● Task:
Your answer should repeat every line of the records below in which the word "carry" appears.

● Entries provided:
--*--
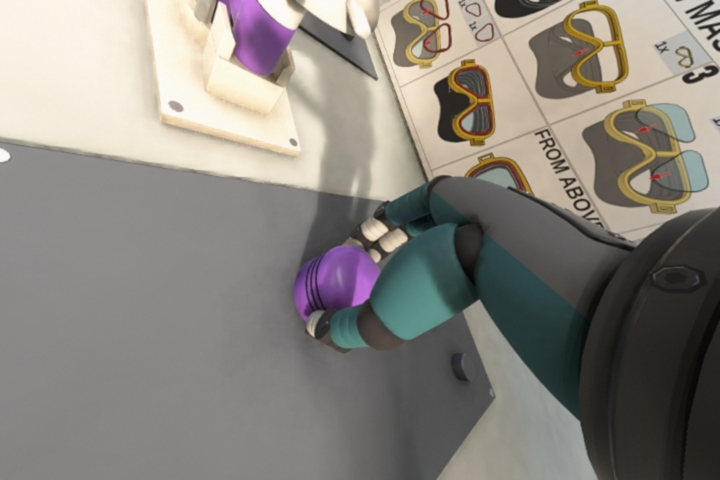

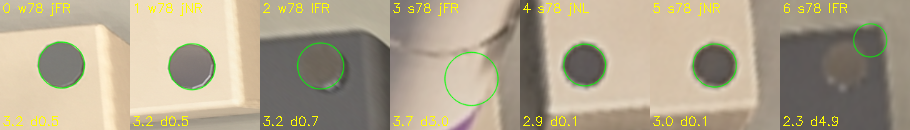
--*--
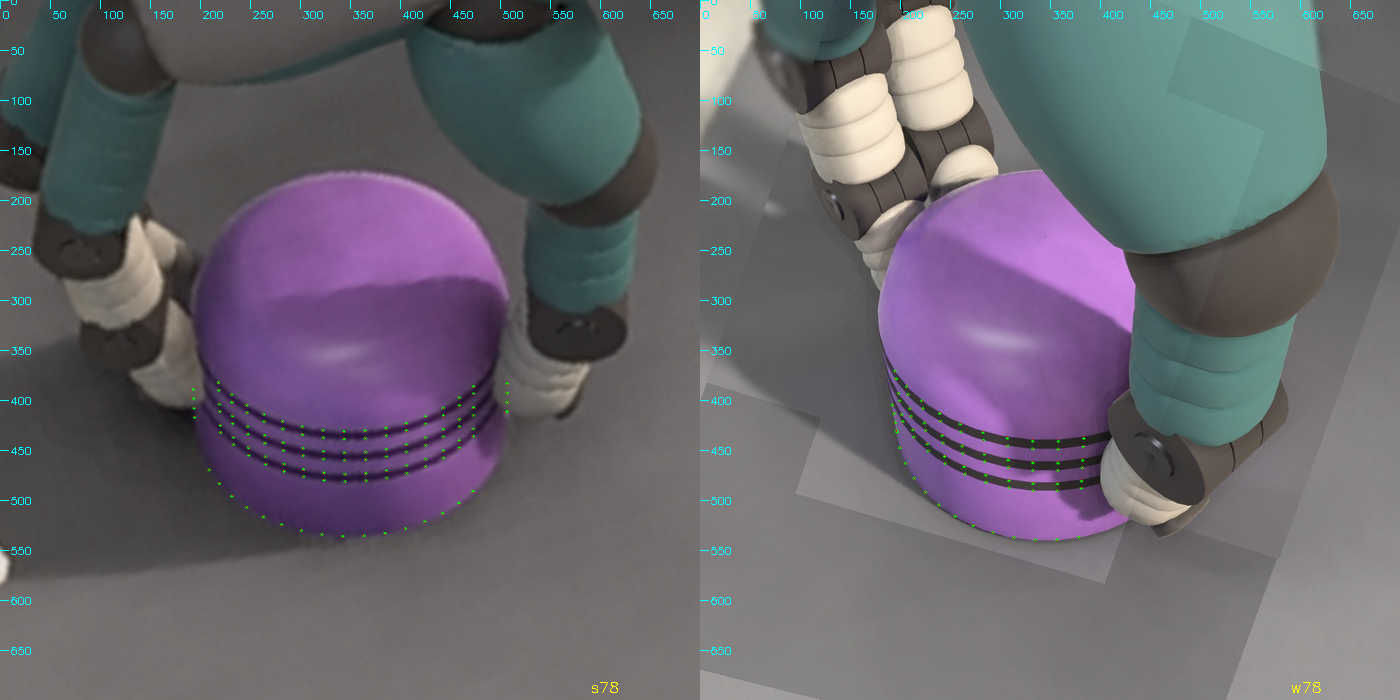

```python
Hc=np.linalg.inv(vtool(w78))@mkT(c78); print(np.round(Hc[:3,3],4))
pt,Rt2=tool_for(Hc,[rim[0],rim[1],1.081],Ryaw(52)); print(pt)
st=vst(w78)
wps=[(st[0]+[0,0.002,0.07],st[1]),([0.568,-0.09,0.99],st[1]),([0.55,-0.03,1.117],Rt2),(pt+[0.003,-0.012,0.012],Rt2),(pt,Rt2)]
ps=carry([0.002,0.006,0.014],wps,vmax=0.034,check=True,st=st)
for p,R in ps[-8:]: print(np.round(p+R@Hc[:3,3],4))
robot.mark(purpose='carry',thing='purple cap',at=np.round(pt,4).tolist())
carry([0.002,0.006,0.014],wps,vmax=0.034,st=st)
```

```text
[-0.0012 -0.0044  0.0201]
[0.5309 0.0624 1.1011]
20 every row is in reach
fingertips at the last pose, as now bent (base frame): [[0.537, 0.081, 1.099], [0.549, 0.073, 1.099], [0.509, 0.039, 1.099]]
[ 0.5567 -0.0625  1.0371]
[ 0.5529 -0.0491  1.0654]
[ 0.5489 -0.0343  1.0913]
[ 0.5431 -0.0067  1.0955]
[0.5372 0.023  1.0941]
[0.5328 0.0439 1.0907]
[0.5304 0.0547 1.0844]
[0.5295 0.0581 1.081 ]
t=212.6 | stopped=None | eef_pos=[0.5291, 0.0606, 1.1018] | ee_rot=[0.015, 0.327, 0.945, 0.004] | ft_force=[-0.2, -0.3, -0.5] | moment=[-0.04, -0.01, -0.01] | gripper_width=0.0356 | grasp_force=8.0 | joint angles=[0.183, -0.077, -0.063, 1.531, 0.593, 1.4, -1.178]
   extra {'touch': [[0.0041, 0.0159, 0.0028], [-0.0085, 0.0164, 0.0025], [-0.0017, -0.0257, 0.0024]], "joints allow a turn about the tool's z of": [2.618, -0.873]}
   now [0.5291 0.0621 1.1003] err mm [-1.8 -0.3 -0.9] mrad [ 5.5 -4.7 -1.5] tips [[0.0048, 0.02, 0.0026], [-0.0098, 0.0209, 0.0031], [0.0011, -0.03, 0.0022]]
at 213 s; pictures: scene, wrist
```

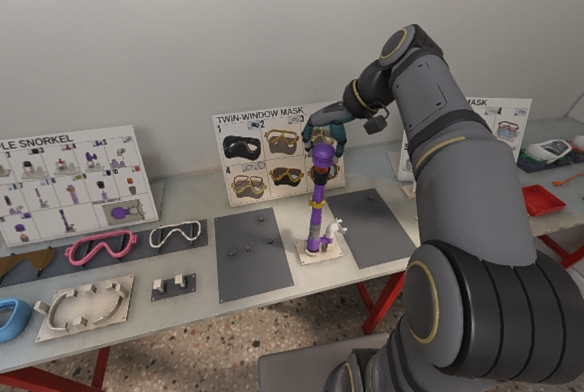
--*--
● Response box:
ps=carry([0.002,0.006,0.014],wps,vmax=0.034,check=True,st=st)
robot.mark(purpose='carry',thing='purple cap',at=np.round(pt,4).tolist())
carry([0.002,0.006,0.014],wps,vmax=0.034,st=st)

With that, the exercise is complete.